Sitting in his seat, Louis was feeling sorry for himself. Another opportunity blown, and what made it worse, she had seen him staring at her, now she probably thought he was a pervert. He quickly downed the remainder of the scotch and placed the glass on the table beside him. The ice bounced of the sides of the glass making tink- tink sounds. He stared at his hands in his lap. He was broken from his chance when he heard someone speak from the chair to his left. Startled he nearly jumped out of his seat. Looking to the chair and Elise was sitting there looking at him with her beautiful eyes. Louis felt his heart accelerate. She had thrown the towel over the back of her chair leaving her bikini exposed. "I said, hi." She said sweetly. Nervously Louis replied, "Hi." His armpits were beginning to sweat. With a smile on her face she said, "I saw you looking at me." Louis felt his face grow red with embarrassment. He was breathing heavier by the second. "You saw?" "Yes." She sipped her drink. "Then I figured, here I am, single, and judging by the way you were looking at my body, you're single. Why not try it out?" Louis was speechless. He never, not in a million years thought this would happen. "Would you like to join me for dinner at my place?" Elise said smiling. This was his chance. Don't blow this, he told himself. "Y-Yes. S-Sure I'll have d-d-dinner with you." Gooood job. Nice first impression. He said to himself sarcastically.

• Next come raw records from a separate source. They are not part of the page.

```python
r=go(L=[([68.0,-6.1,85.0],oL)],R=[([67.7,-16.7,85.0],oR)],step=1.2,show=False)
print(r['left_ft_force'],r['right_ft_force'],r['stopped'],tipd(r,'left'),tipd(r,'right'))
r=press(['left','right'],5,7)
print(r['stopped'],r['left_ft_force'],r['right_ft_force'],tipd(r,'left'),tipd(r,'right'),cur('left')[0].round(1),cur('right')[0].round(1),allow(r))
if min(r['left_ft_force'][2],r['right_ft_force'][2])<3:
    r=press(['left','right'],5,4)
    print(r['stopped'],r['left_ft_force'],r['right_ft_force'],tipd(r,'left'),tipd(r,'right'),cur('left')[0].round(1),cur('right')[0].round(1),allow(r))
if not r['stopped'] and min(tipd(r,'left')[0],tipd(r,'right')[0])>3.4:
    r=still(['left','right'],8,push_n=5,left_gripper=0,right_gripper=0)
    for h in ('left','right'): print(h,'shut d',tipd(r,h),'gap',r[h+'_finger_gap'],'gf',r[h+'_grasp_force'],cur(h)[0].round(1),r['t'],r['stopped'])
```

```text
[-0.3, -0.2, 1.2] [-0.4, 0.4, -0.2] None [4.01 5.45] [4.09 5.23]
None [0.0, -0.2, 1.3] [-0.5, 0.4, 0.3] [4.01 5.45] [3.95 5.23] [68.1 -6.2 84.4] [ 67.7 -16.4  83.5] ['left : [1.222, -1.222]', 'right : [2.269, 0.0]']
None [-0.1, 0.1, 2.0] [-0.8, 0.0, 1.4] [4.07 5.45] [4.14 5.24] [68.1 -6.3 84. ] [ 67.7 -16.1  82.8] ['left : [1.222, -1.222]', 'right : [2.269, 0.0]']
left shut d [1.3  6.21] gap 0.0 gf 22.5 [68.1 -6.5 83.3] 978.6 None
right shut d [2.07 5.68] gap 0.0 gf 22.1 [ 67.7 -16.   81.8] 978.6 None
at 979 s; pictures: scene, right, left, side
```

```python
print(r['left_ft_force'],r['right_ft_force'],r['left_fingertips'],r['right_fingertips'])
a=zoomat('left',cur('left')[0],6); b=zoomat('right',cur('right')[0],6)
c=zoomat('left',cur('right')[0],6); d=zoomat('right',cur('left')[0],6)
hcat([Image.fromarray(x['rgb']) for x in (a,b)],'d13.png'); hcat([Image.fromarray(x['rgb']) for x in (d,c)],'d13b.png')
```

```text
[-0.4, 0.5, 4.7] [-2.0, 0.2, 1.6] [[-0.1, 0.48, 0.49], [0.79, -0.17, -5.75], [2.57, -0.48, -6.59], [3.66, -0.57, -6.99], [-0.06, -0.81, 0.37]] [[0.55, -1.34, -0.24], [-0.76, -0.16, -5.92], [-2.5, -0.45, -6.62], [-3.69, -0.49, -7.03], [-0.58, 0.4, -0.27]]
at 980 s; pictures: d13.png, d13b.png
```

She stood up, and sipped more of the concoction she had. "Room two-oh- three, seven o'clock. Don't be late." She said as she walked away, sliding her hand across his chin. Elise finished her drink and returned the empty glass to the bar and left.
Louis nearly exploded in jubilation. He felt like he could float away on a strong breeze. He returned his empty glass to Derek at the bar, aware that he had the biggest smile across his face.